Rotating two vector randomly keeping the relative orientation between them unchanged Let's consider we have two vectors $A(x_1, y_1, z_1)$ and $B(x_2, y_2, z_2)$. 
Now want to rotate these two vectors in $3D$ space (such that the relative orientation between them is always same).
How can I do that?
PS. I have tried to rotate the two vectors independently by angles $\phi$, $\theta$, and $\psi$. But I did not get the uniform spherical distribution.

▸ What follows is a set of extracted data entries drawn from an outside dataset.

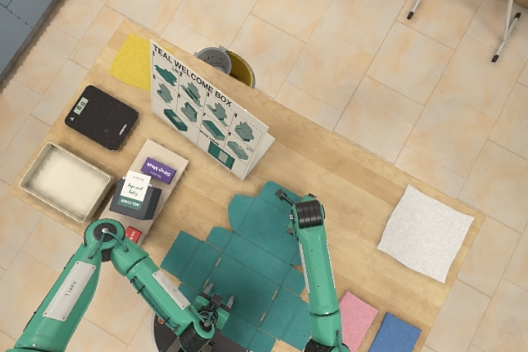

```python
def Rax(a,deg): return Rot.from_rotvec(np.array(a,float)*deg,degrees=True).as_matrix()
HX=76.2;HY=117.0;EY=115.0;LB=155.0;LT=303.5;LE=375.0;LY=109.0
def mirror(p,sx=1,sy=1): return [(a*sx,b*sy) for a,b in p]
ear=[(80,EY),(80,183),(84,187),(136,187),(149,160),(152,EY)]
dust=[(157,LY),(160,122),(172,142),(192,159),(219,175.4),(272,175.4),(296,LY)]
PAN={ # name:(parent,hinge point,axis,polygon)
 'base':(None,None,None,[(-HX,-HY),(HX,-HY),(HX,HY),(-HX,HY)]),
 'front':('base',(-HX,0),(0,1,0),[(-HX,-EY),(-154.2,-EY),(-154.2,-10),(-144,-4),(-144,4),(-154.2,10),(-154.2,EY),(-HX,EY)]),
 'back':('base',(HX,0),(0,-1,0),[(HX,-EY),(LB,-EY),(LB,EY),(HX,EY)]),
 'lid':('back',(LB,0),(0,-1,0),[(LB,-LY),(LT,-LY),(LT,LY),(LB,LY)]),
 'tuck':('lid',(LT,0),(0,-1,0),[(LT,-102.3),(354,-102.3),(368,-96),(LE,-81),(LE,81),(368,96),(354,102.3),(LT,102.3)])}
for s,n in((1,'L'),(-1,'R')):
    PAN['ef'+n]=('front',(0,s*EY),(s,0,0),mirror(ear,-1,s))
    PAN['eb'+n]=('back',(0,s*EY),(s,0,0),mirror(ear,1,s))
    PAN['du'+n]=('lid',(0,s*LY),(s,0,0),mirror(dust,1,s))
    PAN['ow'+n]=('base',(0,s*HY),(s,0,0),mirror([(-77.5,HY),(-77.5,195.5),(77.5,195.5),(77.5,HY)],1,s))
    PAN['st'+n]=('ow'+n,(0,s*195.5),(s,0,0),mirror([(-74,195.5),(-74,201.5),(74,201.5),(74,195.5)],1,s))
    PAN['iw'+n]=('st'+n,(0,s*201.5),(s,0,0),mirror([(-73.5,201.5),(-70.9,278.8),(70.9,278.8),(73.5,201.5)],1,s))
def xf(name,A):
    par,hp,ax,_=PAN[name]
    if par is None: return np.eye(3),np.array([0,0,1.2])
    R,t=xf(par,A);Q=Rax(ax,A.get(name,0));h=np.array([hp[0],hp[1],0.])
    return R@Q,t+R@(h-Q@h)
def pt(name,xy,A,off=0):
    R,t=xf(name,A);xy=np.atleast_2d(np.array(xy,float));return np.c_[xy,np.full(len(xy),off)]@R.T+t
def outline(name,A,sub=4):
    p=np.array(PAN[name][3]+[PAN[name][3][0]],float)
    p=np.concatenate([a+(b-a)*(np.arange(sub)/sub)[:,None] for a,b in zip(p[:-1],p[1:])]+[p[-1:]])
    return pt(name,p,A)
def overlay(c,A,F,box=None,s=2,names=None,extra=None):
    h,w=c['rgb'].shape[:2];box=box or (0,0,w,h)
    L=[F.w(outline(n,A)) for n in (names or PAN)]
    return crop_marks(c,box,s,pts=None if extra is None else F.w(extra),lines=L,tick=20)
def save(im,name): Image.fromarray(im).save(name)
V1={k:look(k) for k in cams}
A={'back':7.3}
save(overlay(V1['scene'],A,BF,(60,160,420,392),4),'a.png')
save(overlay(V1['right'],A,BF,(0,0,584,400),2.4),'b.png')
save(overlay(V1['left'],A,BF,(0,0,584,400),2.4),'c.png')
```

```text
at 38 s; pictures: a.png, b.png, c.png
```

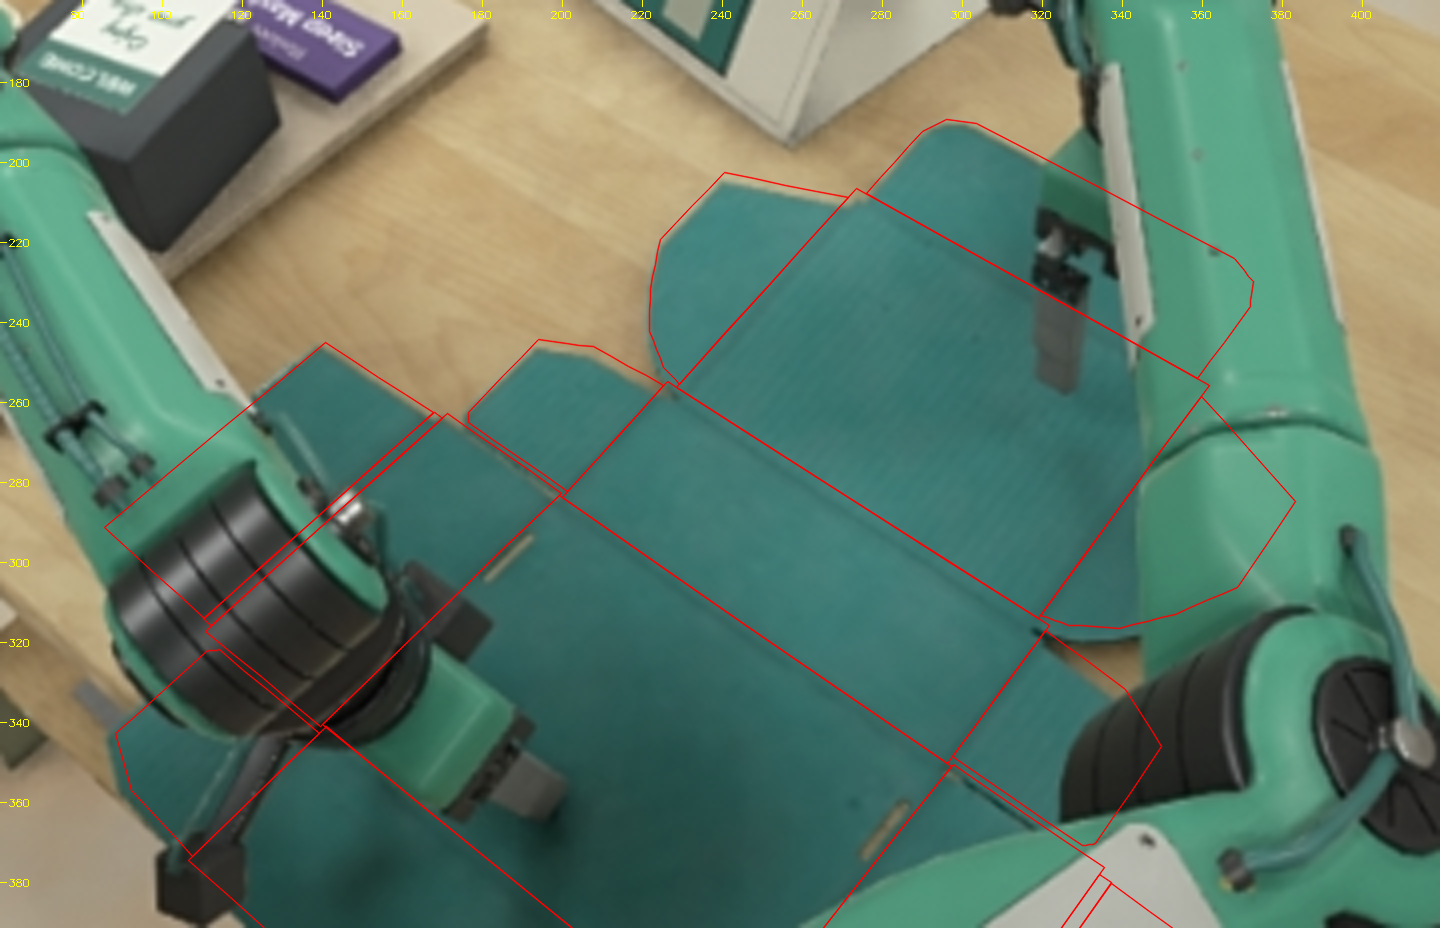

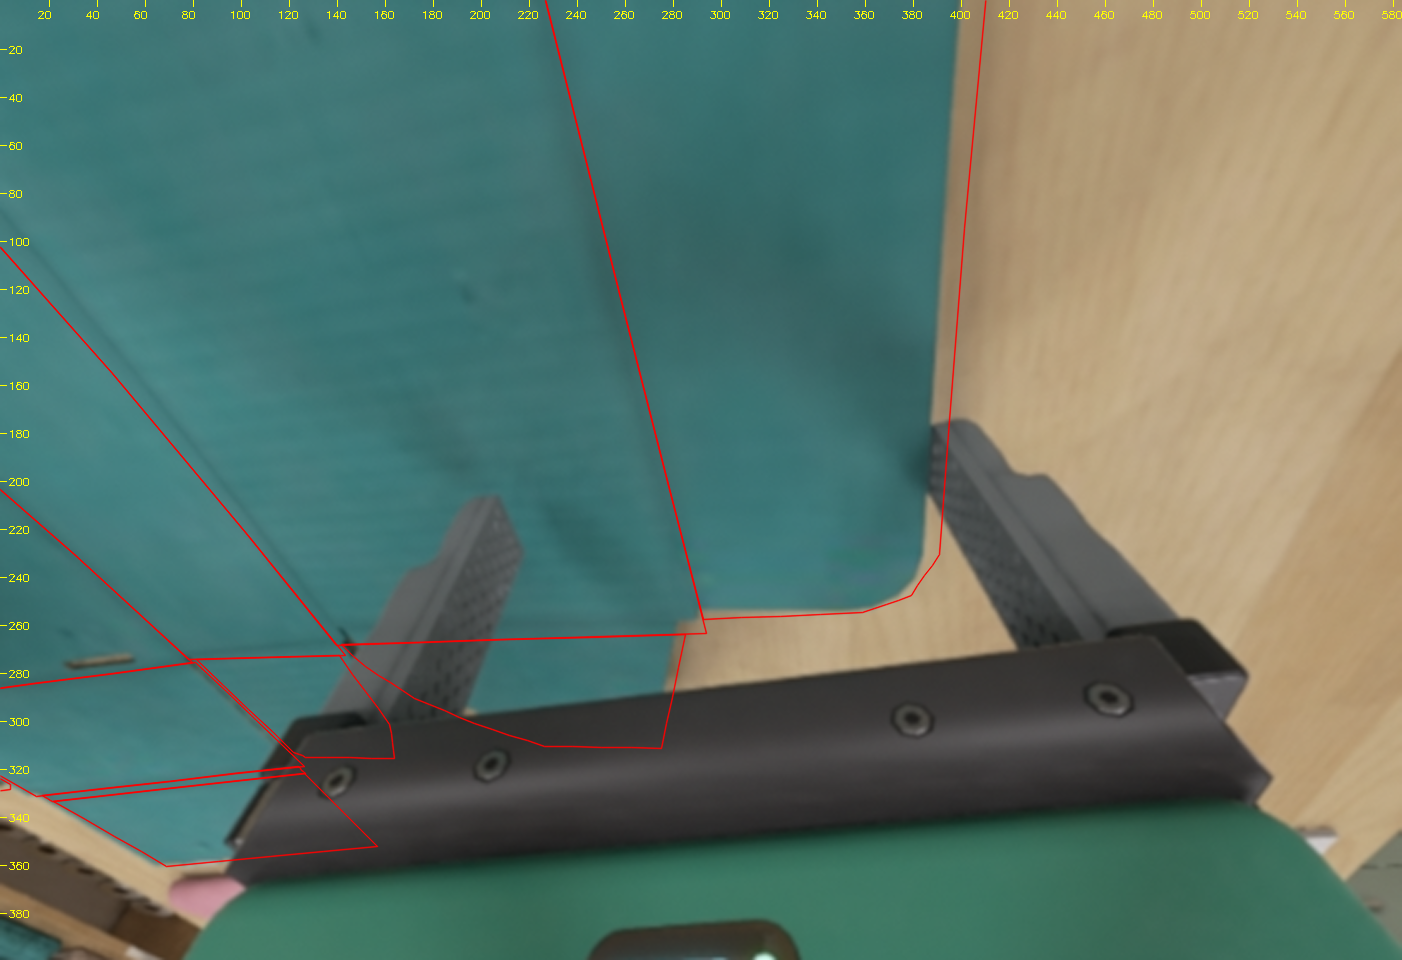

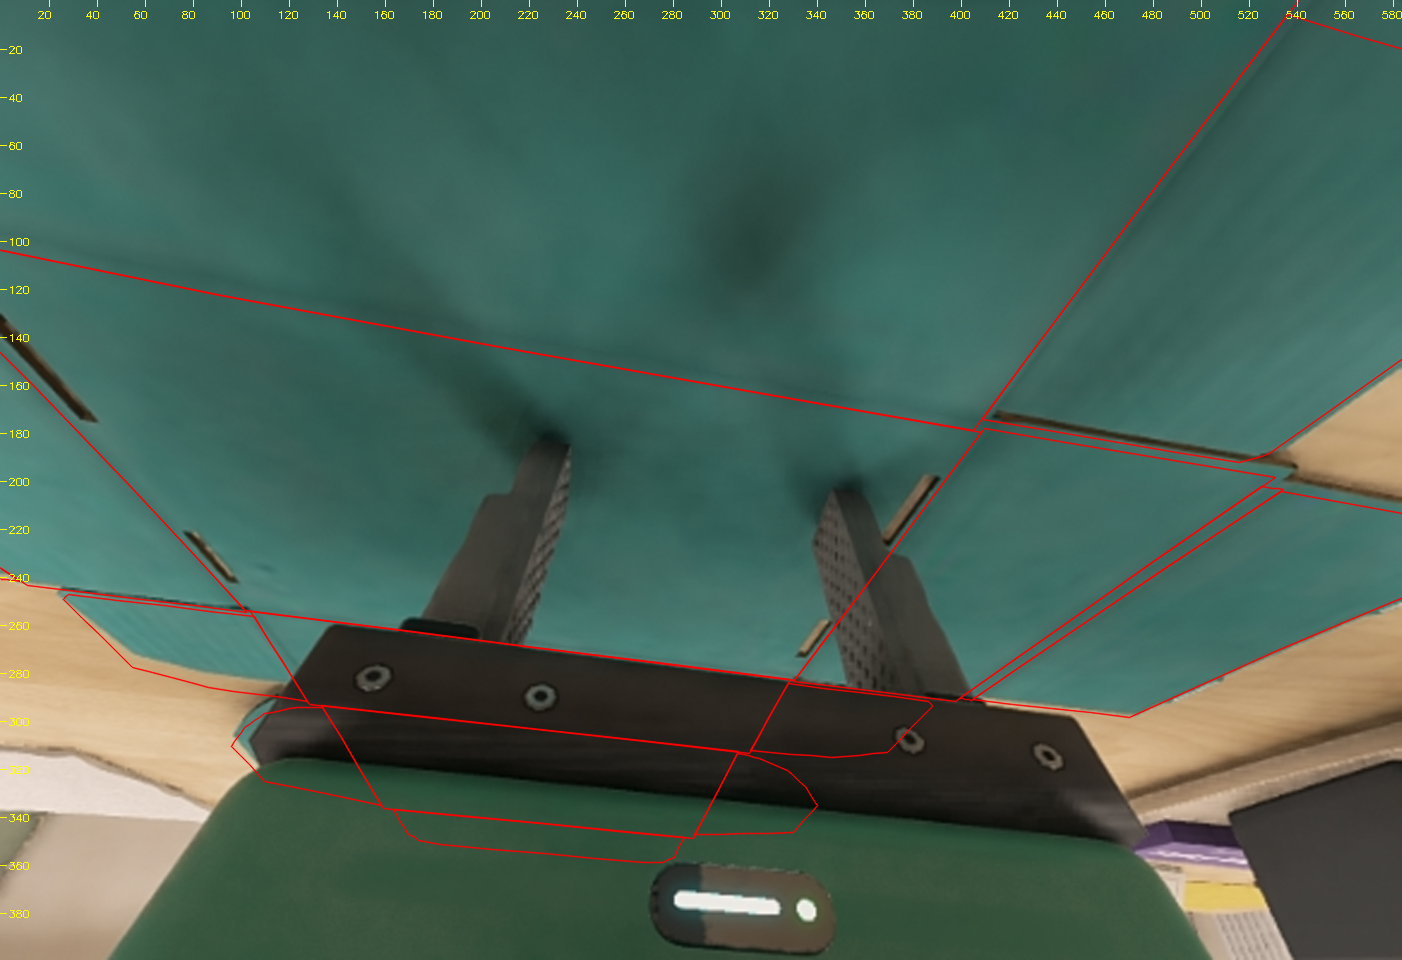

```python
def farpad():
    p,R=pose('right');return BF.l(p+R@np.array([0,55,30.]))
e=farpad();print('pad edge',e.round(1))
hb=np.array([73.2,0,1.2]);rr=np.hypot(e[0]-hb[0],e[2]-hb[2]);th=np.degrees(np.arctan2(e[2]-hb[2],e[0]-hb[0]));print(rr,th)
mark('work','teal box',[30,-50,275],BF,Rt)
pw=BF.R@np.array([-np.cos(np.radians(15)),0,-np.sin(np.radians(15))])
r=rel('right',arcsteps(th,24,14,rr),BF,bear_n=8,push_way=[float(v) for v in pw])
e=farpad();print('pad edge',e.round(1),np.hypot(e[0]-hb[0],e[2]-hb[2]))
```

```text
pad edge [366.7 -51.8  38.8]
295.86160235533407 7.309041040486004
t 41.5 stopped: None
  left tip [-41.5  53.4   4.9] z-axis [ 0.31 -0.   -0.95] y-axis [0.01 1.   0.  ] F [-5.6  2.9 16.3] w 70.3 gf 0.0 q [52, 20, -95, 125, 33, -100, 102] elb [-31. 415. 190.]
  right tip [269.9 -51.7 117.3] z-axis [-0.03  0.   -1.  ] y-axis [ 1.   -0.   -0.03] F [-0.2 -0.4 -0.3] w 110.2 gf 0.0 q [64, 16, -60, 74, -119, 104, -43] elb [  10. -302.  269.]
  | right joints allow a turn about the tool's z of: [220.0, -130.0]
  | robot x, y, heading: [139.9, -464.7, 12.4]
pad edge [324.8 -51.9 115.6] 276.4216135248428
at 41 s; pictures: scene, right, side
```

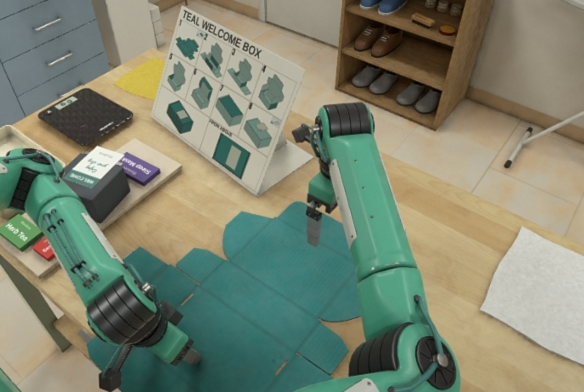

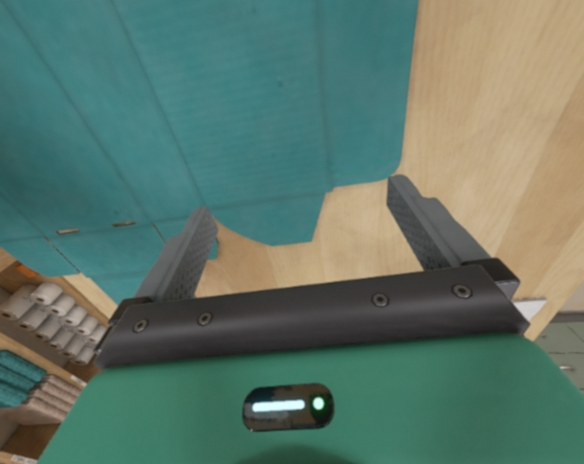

But I was getting a higher intensity near the pole of the sphere.
 A: Use the axis-angle representation for the rotation.
To generate the axis, I recommend generating random vectors within $x = -1 .. +1, y = -1 .. +1, z = -1 .. +1$, accepting the first one whose length squared is at least $1/4$ but not more than $1$, and normalizing it to unit length:
Function RandomUnitVector():
    Do
        x = random number from -1 to +1, inclusive
        y = random number from -1 to +1, inclusive
        z = random number from -1 to +1, inclusive
        rr = x*x + y*y + z*z
    While (rr < 0.25 || r > 1)

    r = sqrt(rr)
    x = x / r
    y = y / r
    z = z / r

    Return (x, y, z)
End Function

Also generate an uniformly random angle $\varphi$ between $-180°$ and $+180°$ ($-\pi$ to $\pi$), including one excluding one of the limits.
If $(x, y, z)$ is the unit axis vector, $c = \cos \varphi$, $v = 1 - c$, and $s = \sin \varphi$, the rotation matrix $\mathbf{R}$ is
$$\mathbf{R} = \left [ \begin{matrix}
c + x^2 v    &  x y v - z s  &  x z v + y s \\
x y v + z s  &  c + y^2 v    &  y z v - x s \\
x z v - y s  &  y z v + x s  &  c + z^2 v
\end{matrix} \right ]$$
Because the angle of rotation is uniformly distributed (across all unique angles), and the axis is uniformly distributed within the surface of an unit sphere, this rotation matrix produces uniformly distributed results.